Las nuevas generaciones ampliaron aún más las bodegas riojanas de la familia, pero obviaron denominar a su nuevos vinos con el apellido vasco, que tantas complicaciones traía en sus vidas. ¡En buena hora la bisabuela Máxima Sáez se casó con el maestro cubero Koldo Amezúa!, se lamentaba en la casa durante los años de plomo.

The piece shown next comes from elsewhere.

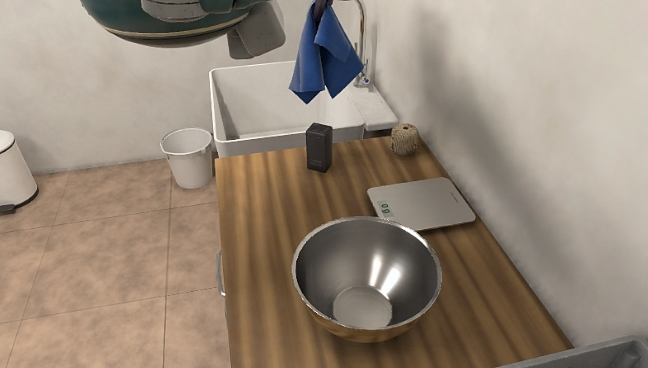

El abuelo Amezúa, elegido alcalde del pueblo, fue invitado a la ceremonia del inicio del Patronato de Santa María la Real de Nájera entre riojanos, navarros y vascos en el citado monasterio. Allí están enterrados los reyes del reino de Nájera-Pamplona; los López de Haro, señores de Vizcaya y los Manrique de Lara, duques de Nájera. Una buena conjunción de datos y nombres históricos para entender que las fronteras entre territorios son trazas artificiosas y discutibles de separación entre los hombres, que solo las voluntades y los matrimonios unen de verdad. El abuelo así lo contaba a sus nietos en su deseo de pacificación de los ánimos, pero mis primos seguían hartos de su apellido vasco durante los años duros de las Parabelum y muerte. Ni un solo vino de las bodegas de nuestra familia se denominó Amezúa. Eran los años plomo, dolor, muerte, para unos, y recoge-nueces, para otros.